Indiana restaurant raises $160,000 after supporting ‘religious freedom’ law

Supporters of an Indiana pizza restaurant that was thrust into the national spotlight after one of its owners said she wouldn’t cater a gay wedding have raised more than $160,000.

Donations for Memories Pizza in Walkerton, Indiana, have poured in to the website gofundme.com on April 2 to help “relieve the financial loss endured by the proprietors’ stand for faith.” The site had collected 5,777 donations totaling $163,621 as of 1:15 p.m. Thursday in New York.

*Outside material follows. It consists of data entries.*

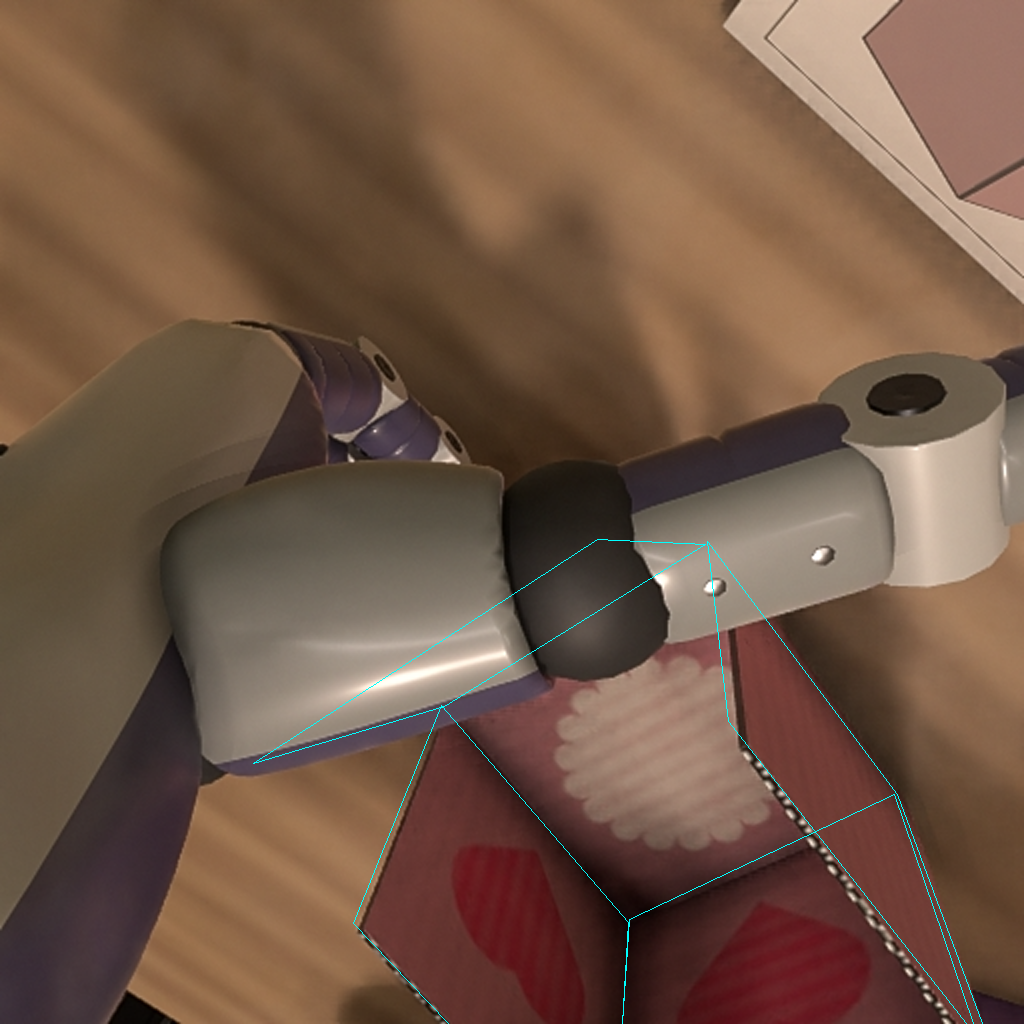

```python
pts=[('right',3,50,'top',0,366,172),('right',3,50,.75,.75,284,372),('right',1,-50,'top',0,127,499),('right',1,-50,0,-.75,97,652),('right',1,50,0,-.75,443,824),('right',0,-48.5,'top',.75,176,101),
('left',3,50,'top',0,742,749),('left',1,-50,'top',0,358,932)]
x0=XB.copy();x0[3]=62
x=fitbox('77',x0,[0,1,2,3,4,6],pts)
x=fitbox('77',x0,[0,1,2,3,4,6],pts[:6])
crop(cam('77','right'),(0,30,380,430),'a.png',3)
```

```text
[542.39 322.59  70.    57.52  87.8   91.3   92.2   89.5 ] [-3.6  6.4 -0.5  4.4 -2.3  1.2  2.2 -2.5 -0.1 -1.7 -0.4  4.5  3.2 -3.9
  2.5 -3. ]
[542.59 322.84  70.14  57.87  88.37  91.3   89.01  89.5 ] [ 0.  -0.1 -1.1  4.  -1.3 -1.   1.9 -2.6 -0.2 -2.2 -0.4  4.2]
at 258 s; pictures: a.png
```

Memories Pizza has been criticized since one of its owners, Crystal O’Connor, told a local television station the restaurant wouldn’t cater a gay wedding because of the proprietors’ Christian faith. The comment came in the context of a debate over Indiana’s recently enacted religious-freedom law.

“If a gay couple was to come and they wanted us to bring pizzas to their wedding, we’d have to say ‘no,'” Crystal O’Connor told ABC 57 in South Bend.

The O’Connors have said they wouldn’t refuse to serve gay customers at the restaurant in a town of about 3,000 located roughly 140 miles north of Indianapolis. Kevin O’Connor told TMZ.com that the backlash, including threatening phone calls, had forced the restaurant to close temporarily.